По смерти матери мистер Мердстон, безжалостный отчим Дэвида, забрал мальчика из школы в главе X и отправил на мрачный склад Мердстона и Гринби, похожий на фабрику Уоррена: это два основных упрека, которые Чарлз адресует отцу, хотя впоследствии тот попытался загладить свою вину. Но Джон Диккенс вновь появляется в главе XI в гораздо более узнаваемом образе. Всё в романе говорит о том, что Джон Диккенс — Уилкинс Микобер, неисправимый должник, который принял Дэвида как сына в свою уже и так многочисленную семью. Как и Джон Диккенс, Микобер непоследовательный, незрелый, безденежный. Он постоянно изрекает непреложные принципы, которые первым же и нарушает, и попадает в тюрьму. Но Дэвиду не приходится страдать от его причуд, которые не отражаются на нем непосредственно. Таким образом, со стороны Джон Диккенс предстает в лучшем свете: Дэвид и читатель могут оценить его краснобайство, непреходящий оптимизм, живописную манеру выражаться, искусство делать пунш, чтобы распить его с друзьями, а главное — его сердечную участливость.
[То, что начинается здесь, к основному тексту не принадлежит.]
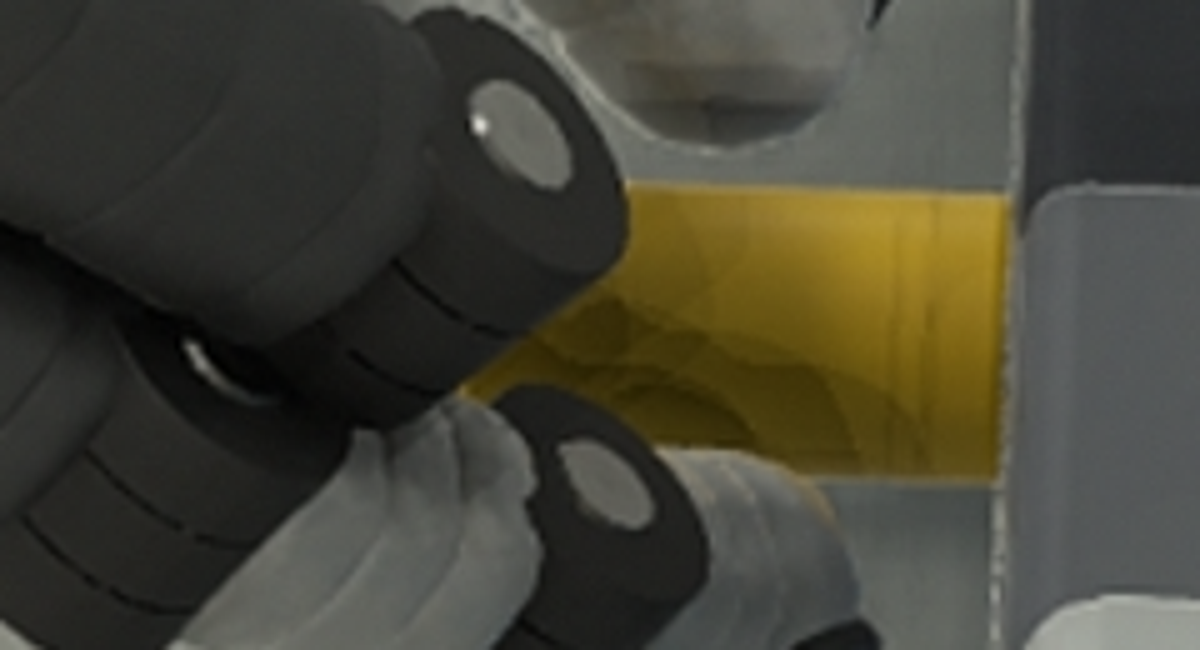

Через несколько страниц Диккенс обращается к отцу со строжайшей обвинительной речью и самым трогательным признанием в любви; хотел он того или нет, второе почти полностью перекрывает первую. В глазах последующих поколений Джон Диккенс останется, по выражению Андре Моруа, «бессмертным Микобером».
С женскими фигурами, вращающимися вокруг Копперфилда, Диккенс поступает согласно тому же личному и литературному «рецепту». Первая любовь Дэвида, Эмили, скромная девушка из народа, соблазненная и брошенная денди Стирфортом, а затем спасенная его приемным отцом, похожа на всех «падших» девушек, которыми Диккенс занимался в «Урании». Через этот образ Диккенс старался искупить всех обесчещенных девушек, которые так были ему дороги… однако он неосознанно наделяет Эмили смутной чувственной привлекательностью.
Дора, первая жена Копперфилда, напоминает своим кокетством и постоянным ребячеством Марию Биднелл, но также и Кэт Диккенс, когда она показала себя неспособной играть роль хорошей хозяйки, а главное, понять глубокие устремления своего мужа, превратившегося тем временем в писателя. Что же касается Агнес — чистой, совершенной Агнес, терпеливо ждущей, пока Дэвид обратит на нее внимание, не открывая ему своего сердца, — в этой сестринской фигуре слились Фанни, Мэри Хогарт и, возможно, Джорджина. Женившись на ней в конце романа, Дэвид обретает любовную гармонию, недоступную его создателю: в ее лице он обладает идеальной женщиной — одновременно нежной сестрой, сексуальной партнершей, прозорливой и преданной подругой!
«Я в самом деле полагаю, что ловко придумал, искусно переплетая правду и вымысел», — справедливо заявлял Диккенс по поводу «Дэвида Копперфилда». Если у романа и был недостаток, он заключался в образе самого Копперфилда, который порой грешит невыносимым самодовольством и слишком карикатурным образом выражает поверхностные суждения автора, тогда как приведшие к ним муки и сомнения остаются в тени. В «Больших надеждах» Диккенс создаст менее выигрышный автопортрет, однако более тонкий и проницательный.
Несмотря на этот минус, «Дэвид Копперфилд» остается главной дорогой в творчество Диккенса. Будучи одновременно «Bildungsroman»[38] и попыткой психоаналитического катарсиса в стиле Марселя Пруста, он сочетает в себе все лучшие качества диккенсовского романа: юмор, сердечность, изобилие и разнообразие персонажей. «Мне легко поверят, если я скажу, что отношусь как нежный отец ко всем детям моей фантазии и что никто и никогда не любил эту семью так горячо, как люблю ее я. Но есть один ребенок, который мне особенно дорог, и, подобно многим нежным отцам, я лелею его в глубочайших тайниках своего сердца. Его имя — ‘‘Дэвид Копперфилд», — писал автор в предисловии к роману. Многие читатели разделяют эту привязанность.
Однако это «любимое дитя» рождалось в муках. Весь 1849 год Диккенс благоразумно посвятил исключительно своему роману; но после быстрого и легкого начала, которое можно объяснить подготовительной работой над автобиографическим фрагментом, начались сложности. «Ах, дорогой Форстер! — жаловался он. — Если бы я мог выразить хотя бы половину того, что Копперфилд заставил меня пережить в этот вечер, я предстал бы вывернутым наизнанку даже в ваших глазах! Такое впечатление, что я отправил половину самого себя в мир теней». Находясь на грани истощения, он постоянно намекал на «кучу копперфилдовских задач» или на «ужасный пароксизм Копперфилда».